[External] : Re: Remainder in pattern matching

Alan Malloy amalloy at google.com
Thu Apr 7 21:40:20 UTC 2022

Yes, this clears up my concerns.

On Fri, Apr 1, 2022 at 6:56 AM Brian Goetz <brian.goetz at oracle.com> wrote:

> It seems pretty hard to land anywhere other than where you've landed, for
> most of this. I have the same sort of question as Dan: do we really want to
> wrap exceptions thrown by other patterns? You say we want to discourage
> patterns from throwing at all, and that's a lovely dream, but the behavior
> of total patterns is to throw when they meet something in their remainder.

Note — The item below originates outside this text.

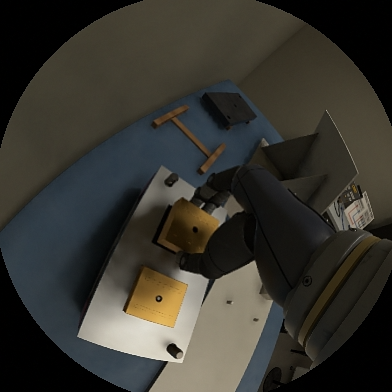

> Not exactly.  The behavior of *switch* is to throw when they meet
> something in the remainder of *all their patterns*.  For example:
>     Box<Box<String>> bbs = new Box(null);
>     switch (bbs) {
>         case Box(Box(String s)): ...
>         case null, Box b: ...
>     }
> has no remainder and will not throw.  Box(null) doesn't match the first
> pattern, because when we unroll to what amounts to
>     if (x instanceof Box alpha && alpha != null && alpha.value()

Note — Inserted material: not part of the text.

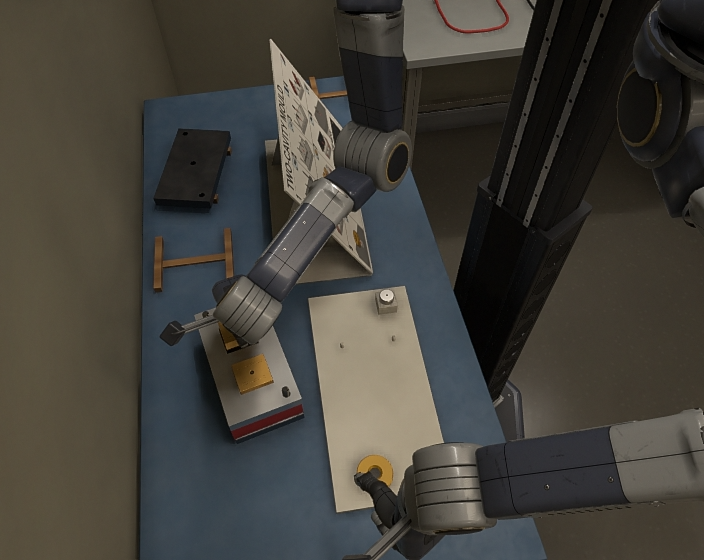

> instanceof Box beta && beta != null) {
>         s = beta.value(); ...
>     }
>     else if (x == null || x instanceof Box) { ... }
> we never dereference something we don't know to be non-null.  So Box(null)
> doesn't match the first case, but the second case gets a shot at it.  Only
> if no case matches does switch throw; *pattern matching* should never
> throw.  (Same story with let, except its like a switch with one
> putatively-exhaustive case.)
> Since user-defined patterns will surely involve primitive patterns at some
> point, there is the possibility that one of those primitive patterns
> throws, which bubbles up as an exception thrown by a user-defined pattern.

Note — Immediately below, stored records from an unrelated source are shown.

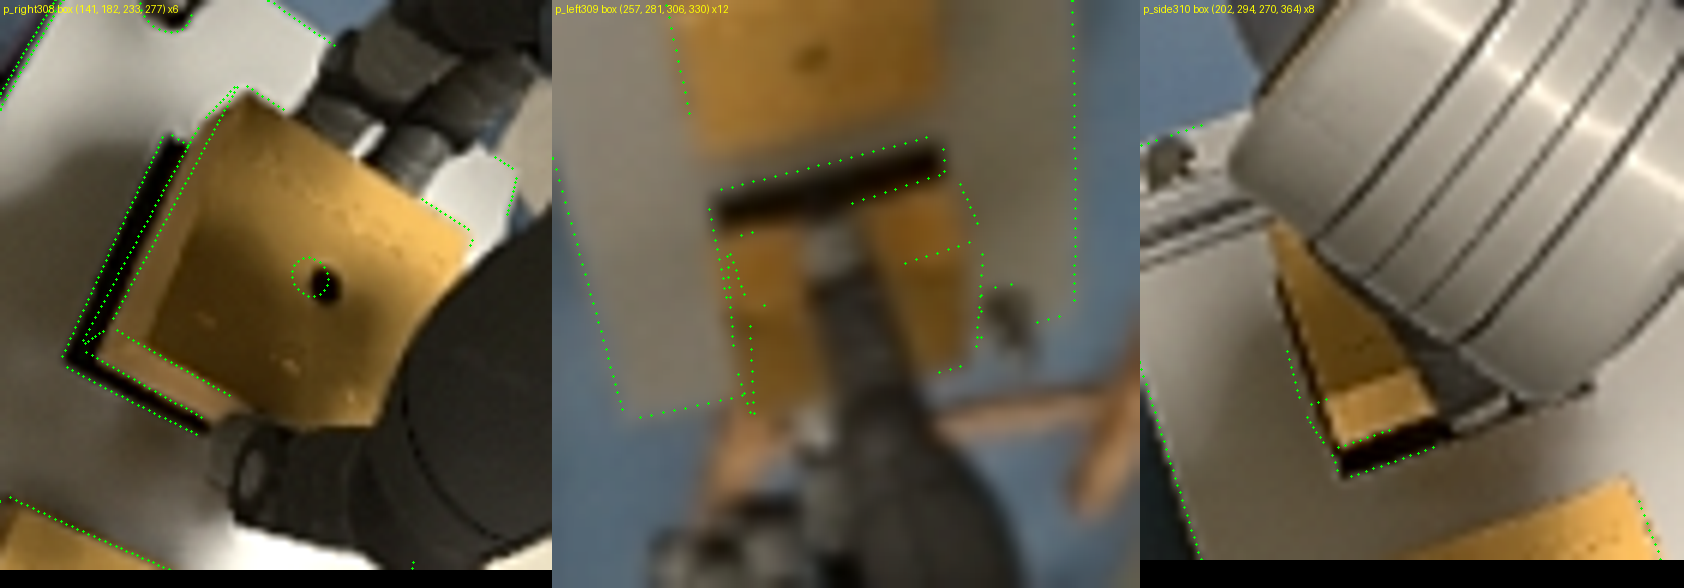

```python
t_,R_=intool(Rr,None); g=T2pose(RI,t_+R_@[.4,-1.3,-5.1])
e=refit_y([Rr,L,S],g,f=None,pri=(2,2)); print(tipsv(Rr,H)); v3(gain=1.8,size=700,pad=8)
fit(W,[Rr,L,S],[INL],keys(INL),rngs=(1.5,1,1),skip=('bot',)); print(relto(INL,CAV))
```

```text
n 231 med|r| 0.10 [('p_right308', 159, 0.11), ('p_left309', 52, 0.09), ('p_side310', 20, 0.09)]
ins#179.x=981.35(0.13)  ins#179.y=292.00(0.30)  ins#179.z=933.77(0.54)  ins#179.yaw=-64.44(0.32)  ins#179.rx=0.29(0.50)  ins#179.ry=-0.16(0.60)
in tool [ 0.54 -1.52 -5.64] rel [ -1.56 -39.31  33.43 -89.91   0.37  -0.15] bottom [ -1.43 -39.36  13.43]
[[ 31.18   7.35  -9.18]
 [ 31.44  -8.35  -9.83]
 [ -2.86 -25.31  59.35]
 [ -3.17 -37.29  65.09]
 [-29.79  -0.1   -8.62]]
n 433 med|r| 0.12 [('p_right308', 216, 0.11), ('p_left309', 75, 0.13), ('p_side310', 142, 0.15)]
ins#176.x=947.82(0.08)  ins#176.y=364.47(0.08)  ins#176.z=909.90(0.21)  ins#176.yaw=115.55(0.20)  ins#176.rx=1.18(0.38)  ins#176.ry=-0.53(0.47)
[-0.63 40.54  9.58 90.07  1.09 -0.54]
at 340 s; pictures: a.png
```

> Again, primitive patterns won't throw, they just won't match.  Under the
> rules I outlined last time, if I have:
>     Box<Integer> b = new Box(null);
>     switch (b) {
>         case Box(int x): ...
>         ...
>     }
> when we try to match Box(int x) to Box(null), it will not NPE, it will
> just not match, and we'll go on to the next case.  If all cases don't
> match, then the switch will throw ME, which is a failure of
> *exhaustiveness*, not a failure in *pattern matching*.
> Does this change your first statement?
> On Wed, Mar 30, 2022 at 7:40 AM Brian Goetz <brian.goetz at oracle.com>
> wrote:
>> We should have wrapped this up a while ago, so I apologize for the late
>> notice, but we really have to wrap up exceptions thrown from pattern
>> contexts (today, switch) when an exhaustive context encounters a
>> remainder.  I think there's really one one sane choice, and the only thing
>> to discuss is the spelling, but let's go through it.
>> In the beginning, nulls were special in switch.  The first thing is to
>> evaluate the switch operand; if it is null, switch threw NPE.  (I don't
>> think this was motivated by any overt null hostility, at least not at
>> first; it came from unboxing, where we said "if its a box, unbox it", and
>> the unboxing throws NPE, and the same treatment was later added to enums
>> (though that came out in the same version) and strings.)
>> We have since refined switch so that some switches accept null.  But for
>> those that don't, I see no other move besides "if the operand is null and
>> there is no null handling case, throw NPE."  Null will always be a special
>> remainder value (when it appears in the remainder.)
>> In Java 12, when we did switch expressions, we had to confront the issue
>> of novel enum constants.  We considered a number of alternatives, and came
>> up with throwing ICCE.  This was a reasonable choice, though as it turns
>> out is not one that scales as well as we had hoped it would at the time.
>> The choice here is based on "the view of classfiles at compile time and run
>> time has shifted in an incompatible way."  ICCE is, as Kevin pointed out, a
>> reliable signal that your classpath is borked.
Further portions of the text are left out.